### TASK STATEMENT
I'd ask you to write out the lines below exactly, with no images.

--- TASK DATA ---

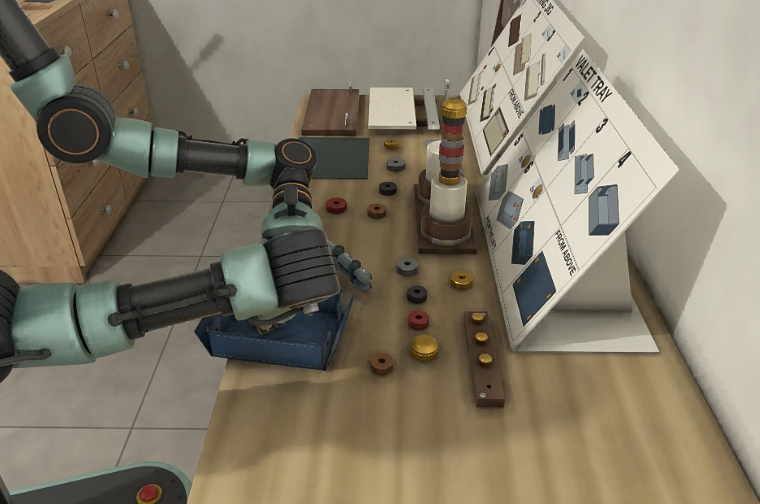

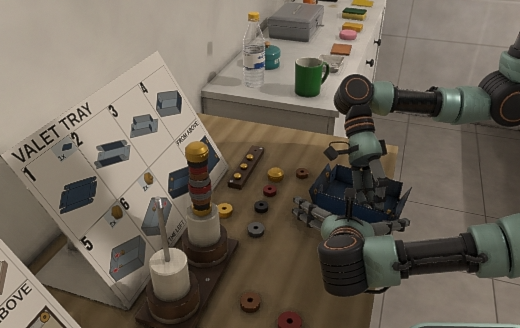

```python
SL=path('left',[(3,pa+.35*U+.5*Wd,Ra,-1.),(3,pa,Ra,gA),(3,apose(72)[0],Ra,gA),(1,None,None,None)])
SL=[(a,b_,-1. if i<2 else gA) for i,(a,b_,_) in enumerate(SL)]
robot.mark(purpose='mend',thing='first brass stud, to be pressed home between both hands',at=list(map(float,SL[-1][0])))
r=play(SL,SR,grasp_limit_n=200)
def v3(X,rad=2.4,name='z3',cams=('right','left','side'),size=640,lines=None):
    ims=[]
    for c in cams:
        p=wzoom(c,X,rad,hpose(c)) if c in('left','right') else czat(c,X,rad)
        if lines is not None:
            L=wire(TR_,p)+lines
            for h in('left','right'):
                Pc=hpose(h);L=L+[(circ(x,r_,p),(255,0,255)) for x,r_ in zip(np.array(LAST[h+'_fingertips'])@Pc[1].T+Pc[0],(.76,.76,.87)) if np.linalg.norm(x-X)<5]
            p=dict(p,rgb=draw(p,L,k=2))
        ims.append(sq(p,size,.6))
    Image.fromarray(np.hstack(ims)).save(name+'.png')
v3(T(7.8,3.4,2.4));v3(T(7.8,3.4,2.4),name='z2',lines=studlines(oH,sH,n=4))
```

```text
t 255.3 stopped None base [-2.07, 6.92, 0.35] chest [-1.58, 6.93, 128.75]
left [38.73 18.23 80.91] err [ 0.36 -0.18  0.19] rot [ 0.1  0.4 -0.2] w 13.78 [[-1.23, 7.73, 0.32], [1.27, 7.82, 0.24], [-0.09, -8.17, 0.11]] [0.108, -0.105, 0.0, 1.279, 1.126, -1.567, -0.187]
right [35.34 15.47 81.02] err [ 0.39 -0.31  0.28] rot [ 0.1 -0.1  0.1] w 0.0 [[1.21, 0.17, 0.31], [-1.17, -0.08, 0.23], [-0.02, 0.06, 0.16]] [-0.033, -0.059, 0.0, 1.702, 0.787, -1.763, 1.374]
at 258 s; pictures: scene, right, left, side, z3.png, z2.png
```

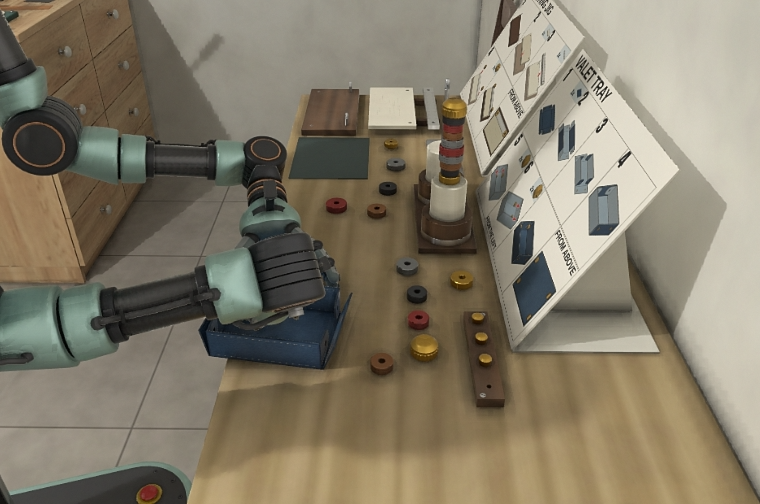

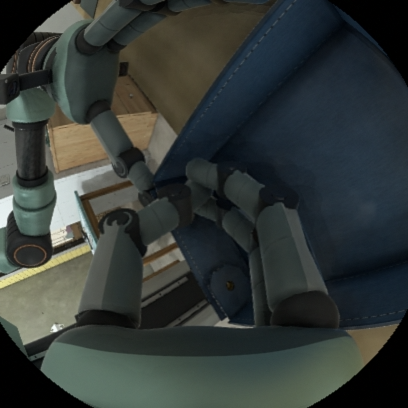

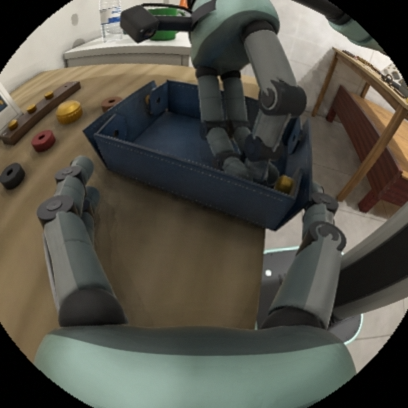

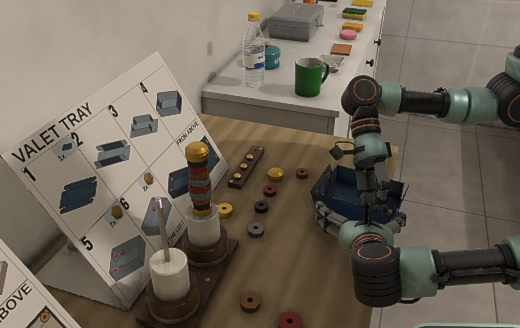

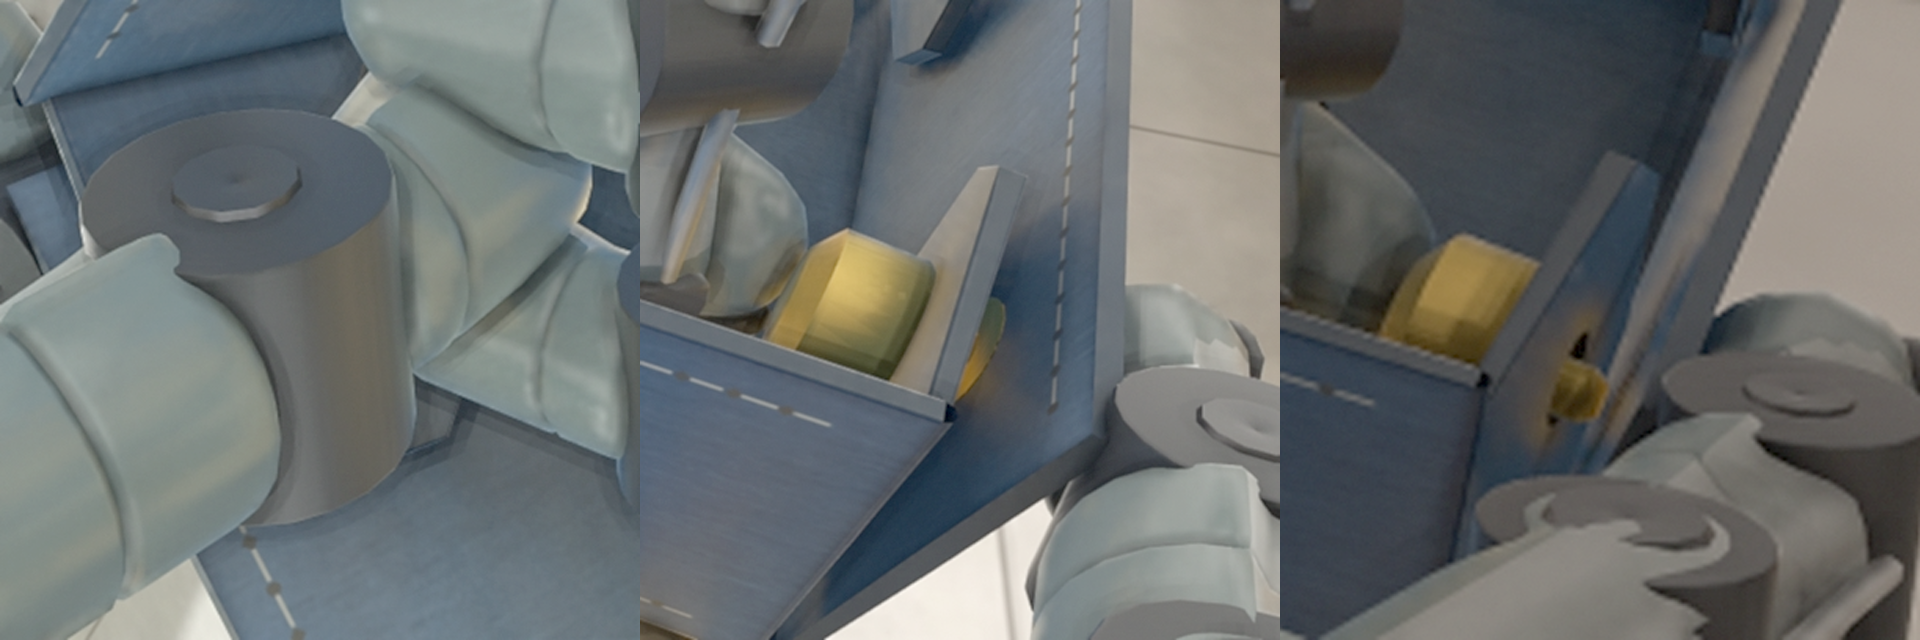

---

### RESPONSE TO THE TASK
```python
SL=path('left',[(3,pa+.35*U+.5*Wd,Ra,-1.),(3,pa,Ra,gA),(3,apose(72)[0],Ra,gA),(1,None,None,None)])
SL=[(a,b_,-1. if i<2 else gA) for i,(a,b_,_) in enumerate(SL)]
robot.mark(purpose='mend',thing='first brass stud, to be pressed home between both hands',at=list(map(float,SL[-1][0])))
r=play(SL,SR,grasp_limit_n=200)
def v3(X,rad=2.4,name='z3',cams=('right','left','side'),size=640,lines=None):
    ims=[]
    for c in cams:
        p=wzoom(c,X,rad,hpose(c)) if c in('left','right') else czat(c,X,rad)
        if lines is not None:
            L=wire(TR_,p)+lines
            for h in('left','right'):
                Pc=hpose(h);L=L+[(circ(x,r_,p),(255,0,255)) for x,r_ in zip(np.array(LAST[h+'_fingertips'])@Pc[1].T+Pc[0],(.76,.76,.87)) if np.linalg.norm(x-X)<5]
            p=dict(p,rgb=draw(p,L,k=2))
        ims.append(sq(p,size,.6))
    Image.fromarray(np.hstack(ims)).save(name+'.png')
v3(T(7.8,3.4,2.4));v3(T(7.8,3.4,2.4),name='z2',lines=studlines(oH,sH,n=4))
```

```text
t 255.3 stopped None base [-2.07, 6.92, 0.35] chest [-1.58, 6.93, 128.75]
left [38.73 18.23 80.91] err [ 0.36 -0.18  0.19] rot [ 0.1  0.4 -0.2] w 13.78 [[-1.23, 7.73, 0.32], [1.27, 7.82, 0.24], [-0.09, -8.17, 0.11]] [0.108, -0.105, 0.0, 1.279, 1.126, -1.567, -0.187]
right [35.34 15.47 81.02] err [ 0.39 -0.31  0.28] rot [ 0.1 -0.1  0.1] w 0.0 [[1.21, 0.17, 0.31], [-1.17, -0.08, 0.23], [-0.02, 0.06, 0.16]] [-0.033, -0.059, 0.0, 1.702, 0.787, -1.763, 1.374]
at 258 s; pictures: scene, right, left, side, z3.png, z2.png
```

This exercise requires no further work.